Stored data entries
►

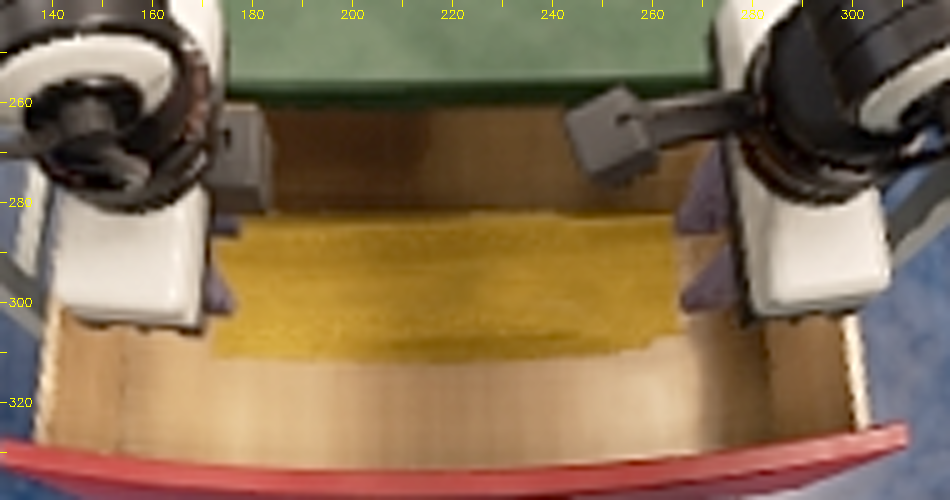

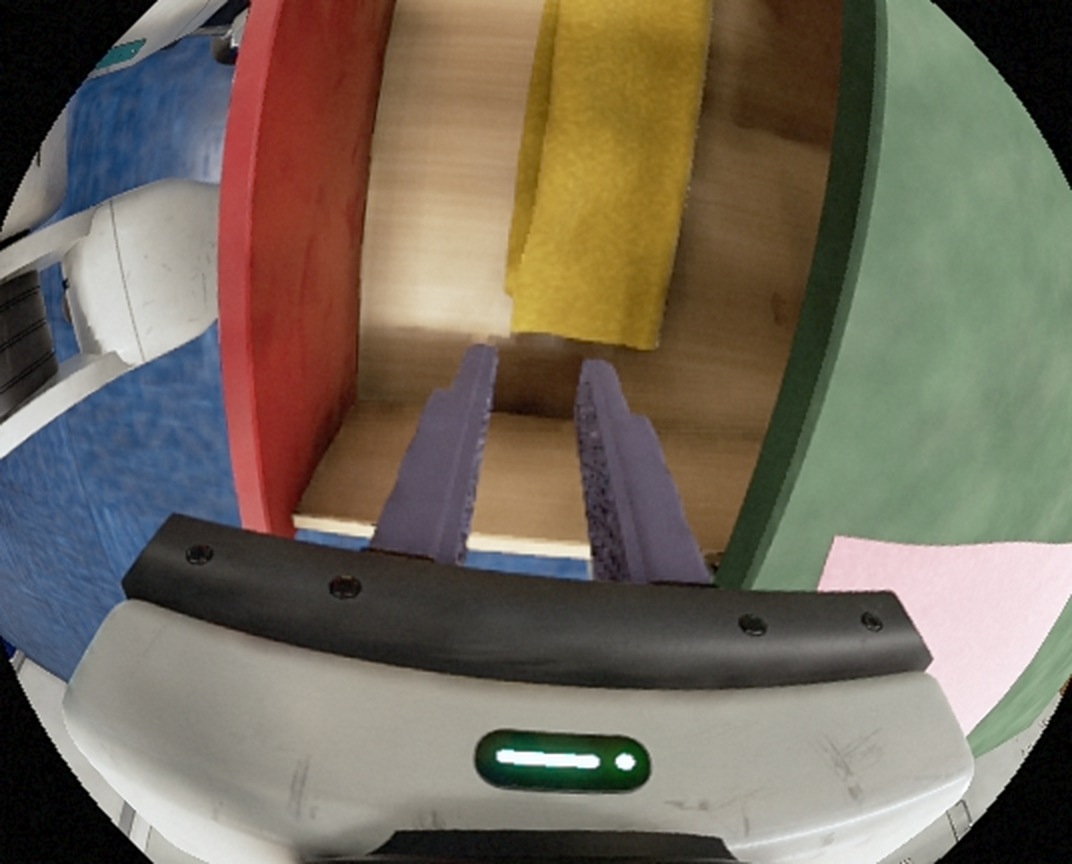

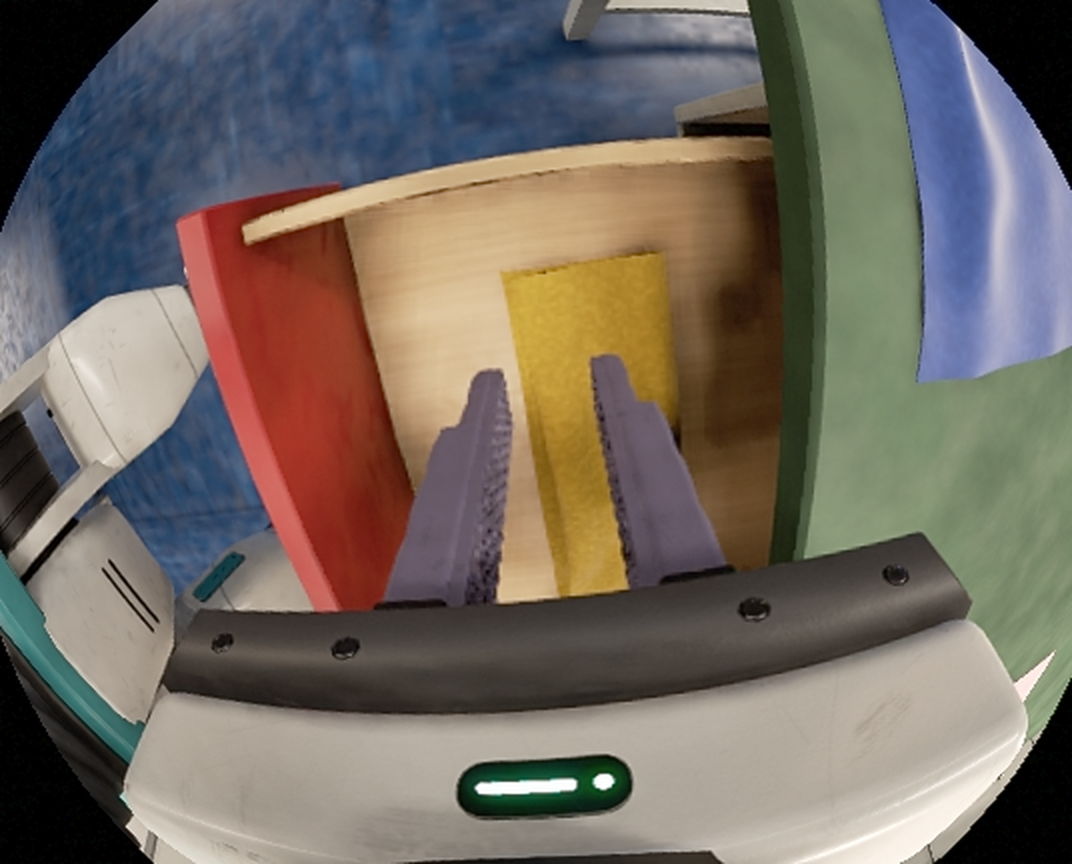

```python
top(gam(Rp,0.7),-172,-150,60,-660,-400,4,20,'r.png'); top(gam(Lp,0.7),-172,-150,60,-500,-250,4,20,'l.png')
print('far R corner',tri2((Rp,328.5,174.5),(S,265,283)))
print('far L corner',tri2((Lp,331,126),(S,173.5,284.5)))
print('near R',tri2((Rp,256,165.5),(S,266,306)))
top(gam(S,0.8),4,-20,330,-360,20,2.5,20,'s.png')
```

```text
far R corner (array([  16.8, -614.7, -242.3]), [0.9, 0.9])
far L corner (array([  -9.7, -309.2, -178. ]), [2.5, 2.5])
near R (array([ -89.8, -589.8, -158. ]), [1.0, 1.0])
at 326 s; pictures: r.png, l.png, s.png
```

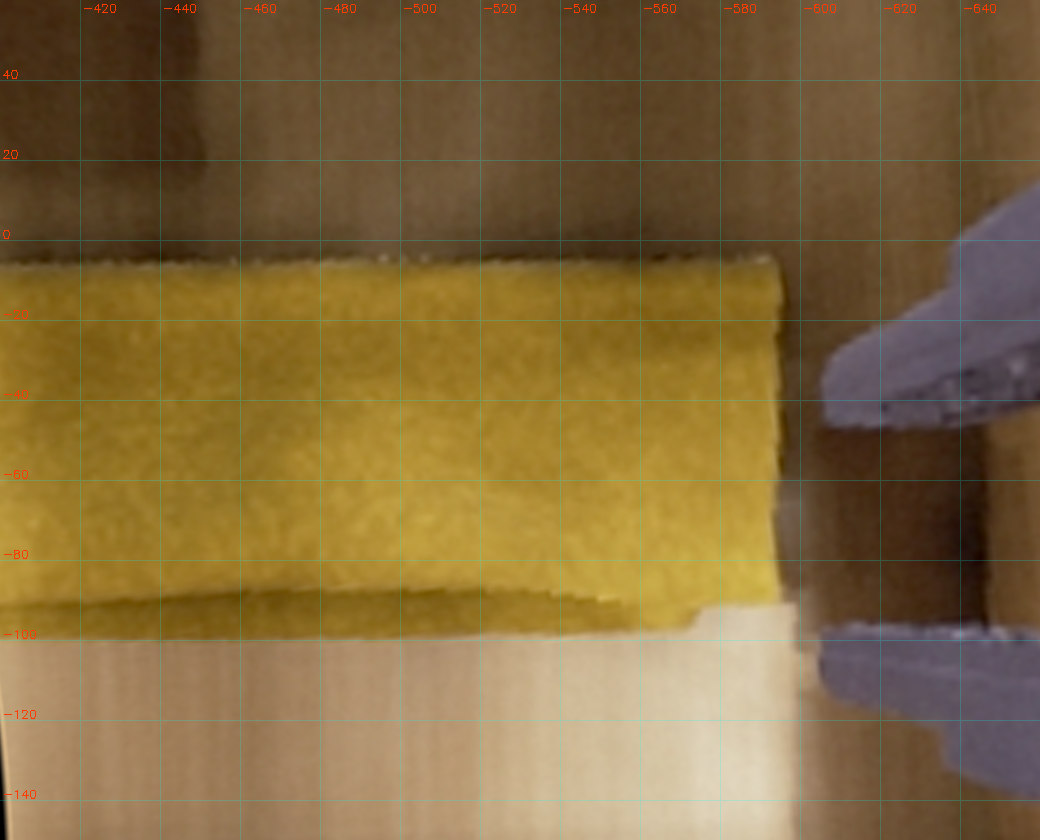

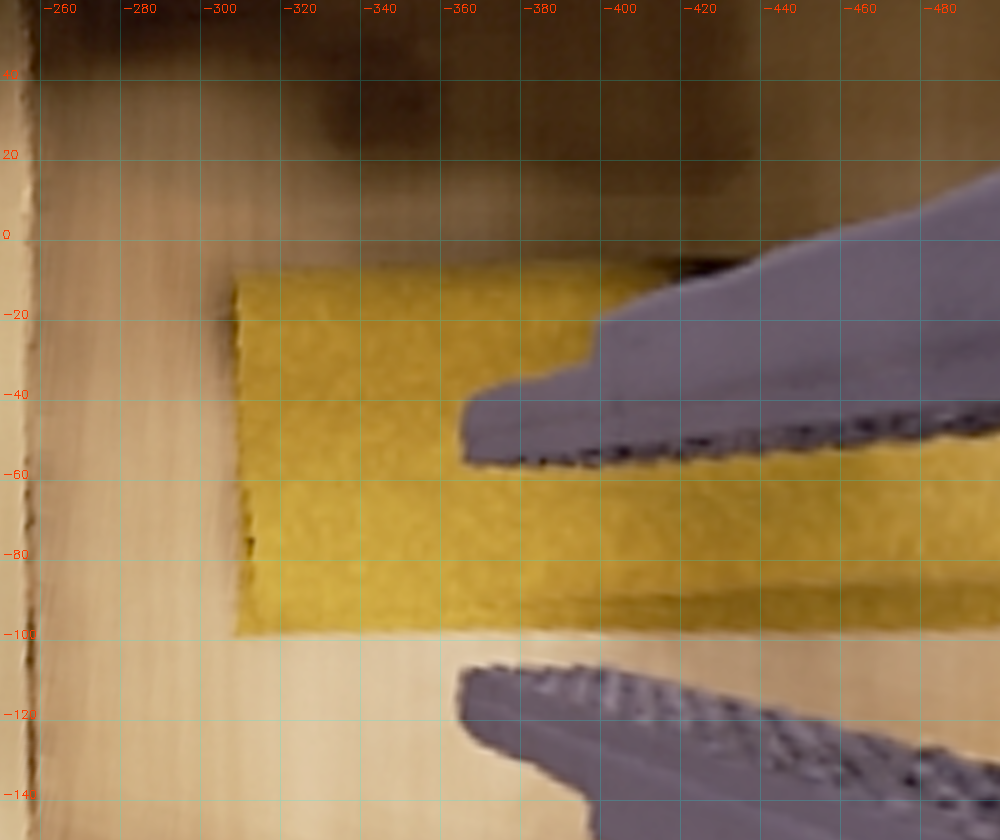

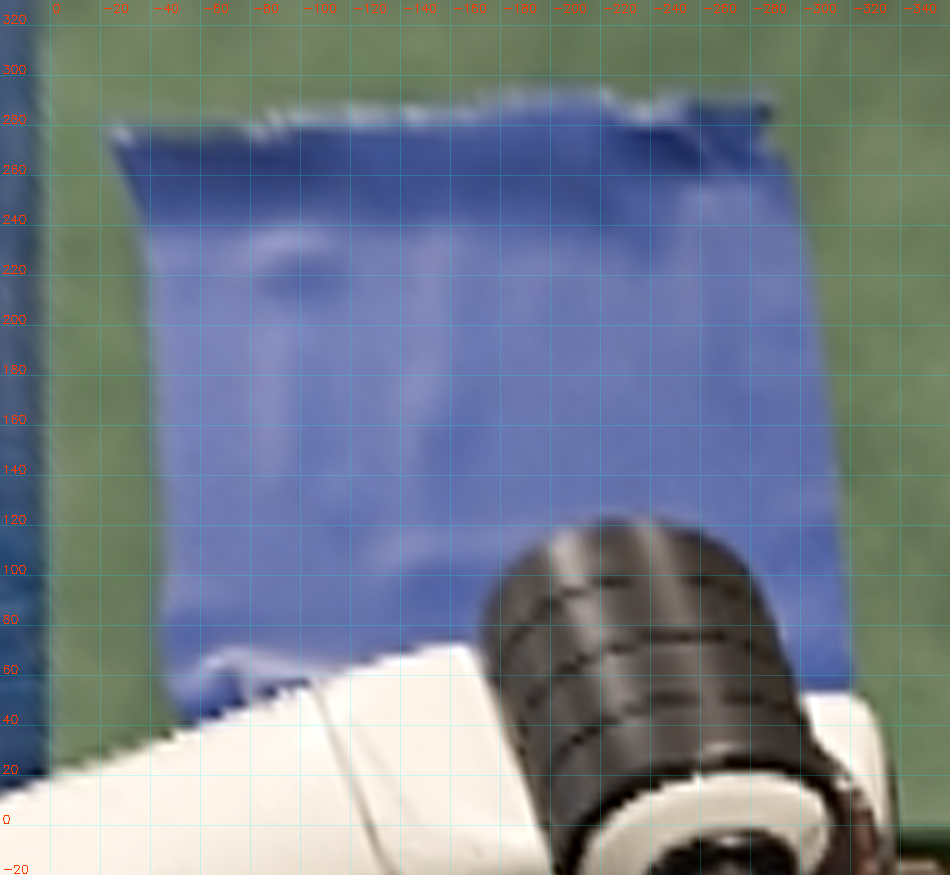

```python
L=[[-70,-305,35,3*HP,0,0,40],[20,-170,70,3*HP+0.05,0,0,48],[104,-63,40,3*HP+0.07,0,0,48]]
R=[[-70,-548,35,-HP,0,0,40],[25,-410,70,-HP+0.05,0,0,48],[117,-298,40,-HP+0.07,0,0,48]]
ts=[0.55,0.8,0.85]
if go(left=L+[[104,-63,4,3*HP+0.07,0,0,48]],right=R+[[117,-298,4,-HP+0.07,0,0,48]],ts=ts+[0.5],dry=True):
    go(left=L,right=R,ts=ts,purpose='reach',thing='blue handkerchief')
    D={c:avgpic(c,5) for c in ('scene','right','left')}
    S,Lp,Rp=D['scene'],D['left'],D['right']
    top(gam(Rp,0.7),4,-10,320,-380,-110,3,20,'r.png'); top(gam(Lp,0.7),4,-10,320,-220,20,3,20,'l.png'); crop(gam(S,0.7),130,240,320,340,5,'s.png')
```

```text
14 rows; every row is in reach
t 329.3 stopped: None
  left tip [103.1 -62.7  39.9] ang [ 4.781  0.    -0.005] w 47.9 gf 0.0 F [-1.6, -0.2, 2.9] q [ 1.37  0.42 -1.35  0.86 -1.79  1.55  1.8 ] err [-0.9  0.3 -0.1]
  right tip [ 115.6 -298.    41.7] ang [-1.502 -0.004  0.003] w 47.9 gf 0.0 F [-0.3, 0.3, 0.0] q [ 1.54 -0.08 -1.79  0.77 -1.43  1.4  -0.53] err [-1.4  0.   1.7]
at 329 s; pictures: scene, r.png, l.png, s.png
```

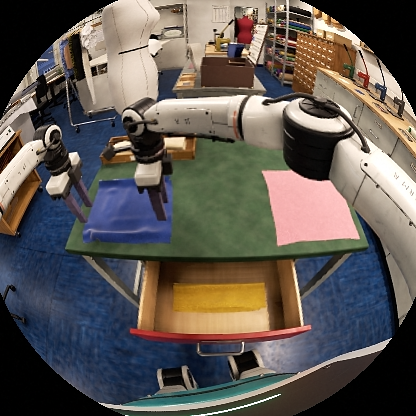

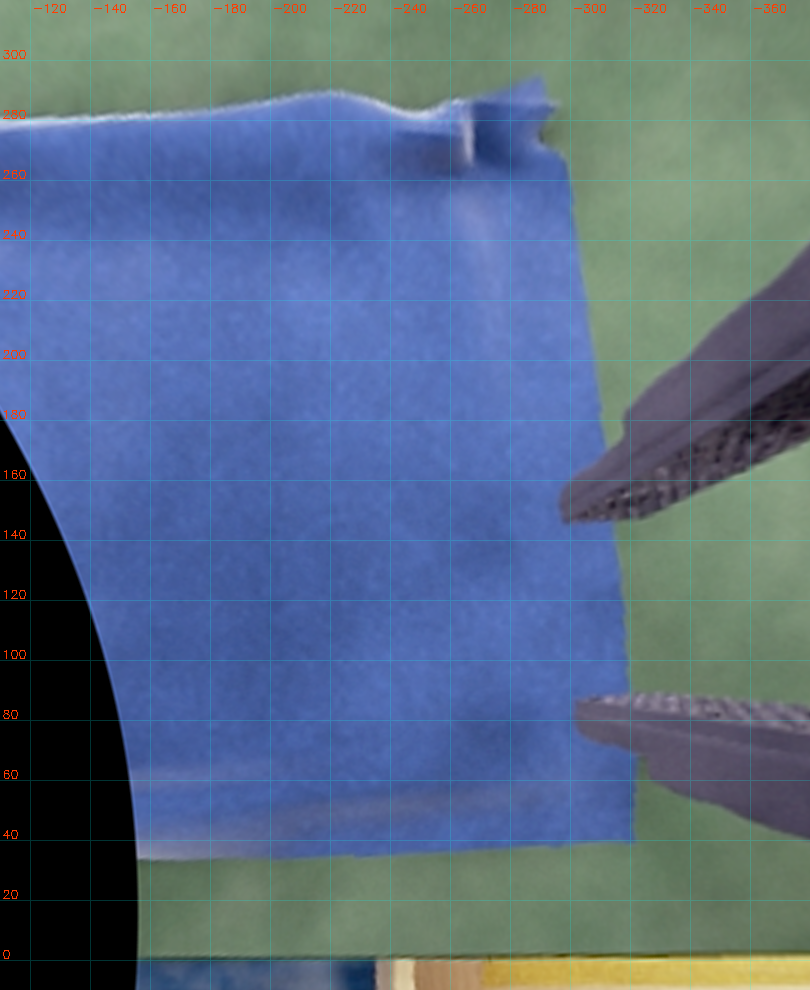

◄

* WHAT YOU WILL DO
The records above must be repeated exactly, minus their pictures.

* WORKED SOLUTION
```python
top(gam(Rp,0.7),-172,-150,60,-660,-400,4,20,'r.png'); top(gam(Lp,0.7),-172,-150,60,-500,-250,4,20,'l.png')
print('far R corner',tri2((Rp,328.5,174.5),(S,265,283)))
print('far L corner',tri2((Lp,331,126),(S,173.5,284.5)))
print('near R',tri2((Rp,256,165.5),(S,266,306)))
top(gam(S,0.8),4,-20,330,-360,20,2.5,20,'s.png')
```

```text
far R corner (array([  16.8, -614.7, -242.3]), [0.9, 0.9])
far L corner (array([  -9.7, -309.2, -178. ]), [2.5, 2.5])
near R (array([ -89.8, -589.8, -158. ]), [1.0, 1.0])
at 326 s; pictures: r.png, l.png, s.png
```




```python
L=[[-70,-305,35,3*HP,0,0,40],[20,-170,70,3*HP+0.05,0,0,48],[104,-63,40,3*HP+0.07,0,0,48]]
R=[[-70,-548,35,-HP,0,0,40],[25,-410,70,-HP+0.05,0,0,48],[117,-298,40,-HP+0.07,0,0,48]]
ts=[0.55,0.8,0.85]
if go(left=L+[[104,-63,4,3*HP+0.07,0,0,48]],right=R+[[117,-298,4,-HP+0.07,0,0,48]],ts=ts+[0.5],dry=True):
    go(left=L,right=R,ts=ts,purpose='reach',thing='blue handkerchief')
    D={c:avgpic(c,5) for c in ('scene','right','left')}
    S,Lp,Rp=D['scene'],D['left'],D['right']
    top(gam(Rp,0.7),4,-10,320,-380,-110,3,20,'r.png'); top(gam(Lp,0.7),4,-10,320,-220,20,3,20,'l.png'); crop(gam(S,0.7),130,240,320,340,5,'s.png')
```

```text
14 rows; every row is in reach
t 329.3 stopped: None
  left tip [103.1 -62.7  39.9] ang [ 4.781  0.    -0.005] w 47.9 gf 0.0 F [-1.6, -0.2, 2.9] q [ 1.37  0.42 -1.35  0.86 -1.79  1.55  1.8 ] err [-0.9  0.3 -0.1]
  right tip [ 115.6 -298.    41.7] ang [-1.502 -0.004  0.003] w 47.9 gf 0.0 F [-0.3, 0.3, 0.0] q [ 1.54 -0.08 -1.79  0.77 -1.43  1.4  -0.53] err [-1.4  0.   1.7]
at 329 s; pictures: scene, r.png, l.png, s.png
```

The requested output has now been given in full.